Il 22 giugno 2001, il Consiglio mondiale dei diamanti, che presiede alla commercializzazione di tutti i diamanti grezzi, Amnesty International e altre associazioni hanno espresso in una dichiarazione comune il loro sostegno al "Clean Diamonds Act", introdotto dal Senato degli Stati Uniti per proibire l’importazione dei diamanti provenienti da zone di conflitto e imporre gravi sanzioni a chi li commercia;

Il 5 luglio scorso, i rappresentanti di 34 governi e della Commissione europea hanno concordato a Mosca le linee generali di un sistema internazionale di certificazione dei diamanti grezzi in modo da escludere dal commercio il contrabbando;

Un risultato dovuto in massima parte al lavoro infaticabile e spesso poco appariscente di centinaia di migliaia di persone nel mondo, che per mesi e mesi hanno inviato lettere e appelli a governi, istituzioni intergovernative, aziende, commercianti, sensibilizzato l'opinione pubblica. Esponenti del business dei diamanti a tutti i livelli sono stati chiamati - anche nelle fiere specializzate del settore come Vicenza Oro del giugno 2000 - a garantire che non commerciavano in "diamanti sporchi". In questo modo, consumatori grossisti e gioiellieri hanno cominciato a fare domande scomode ai propri fornitori. La De Beers, che controlla quasi i due terzi del commercio mondiale - dopo alcuni lunghi silenzi e un imbarazzato comunicato del marzo 2000 - ha dovuto impegnarsi a eliminare dai propri acquisti i "diamanti insanguinati".
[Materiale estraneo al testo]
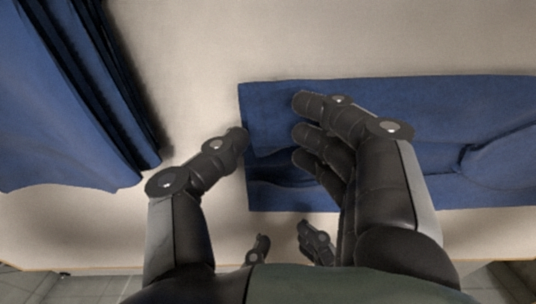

Un lavoro iniziato nel 1991, quando Amnesty ha denunciato -inascoltata - i rischi insiti nelle vicende della Sierra Leone: il traffico illegale di armi e il loro uso per gravi violazioni dei diritti umani, la piaga dei bambini soldato, l'impunità concessa ai responsabili di gravi crimini contro l'umanità. Un lavoro che, che continuerà per contrastare le nuove scappatoie che i signori della guerra probabilmente si inventeranno per eludere i controlli.
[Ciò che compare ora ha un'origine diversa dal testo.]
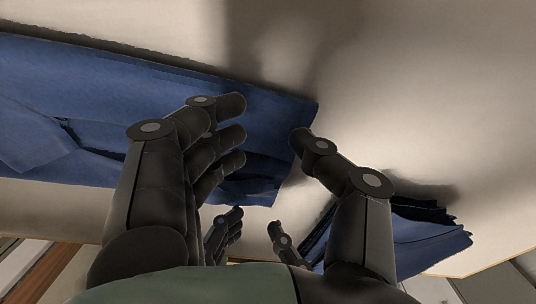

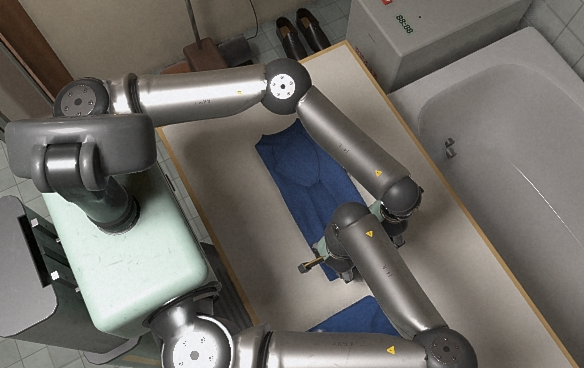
Amnesty International chiede che:

I governi dei paesi maggiormente impegnati nel commercio dei diamanti (Gran Bretagna, Israele, India) lo tengano sotto stretto controllo, e accertino senza ambiguità la effettiva provenienza delle gemme per evitare acquisti o scambi con i ribelli del RUF;
L'ente attraverso il quale passa il 75% del commercio dei diamanti, l'Hoge Raad Voor Diamant di Anversa, utilizzi nuove e piu' efficaci tecnologie (ad es: "Finger Printing" e "holograms") per identificare con certezza l'originaria provenienza dei diamanti, ed aumenti il numero dei gemmologi che effettuano questi controlli.
La De Beers - Central Selling Organization, che commercializza il 65% dei diamanti nel mondo, continui a rifiutarsi di acquistare, lavorare, rivendere gemme provenienti da miniere controllate dal RUF e accetti un controllo internazionale indipendente.
Grossisti, dettaglianti ed operatori nel settore in genere si rifiutino di commerciare i diamanti "sporchi di sangue" della Sierra Leone e chiedano impegnative garanzie ai propri fornitori.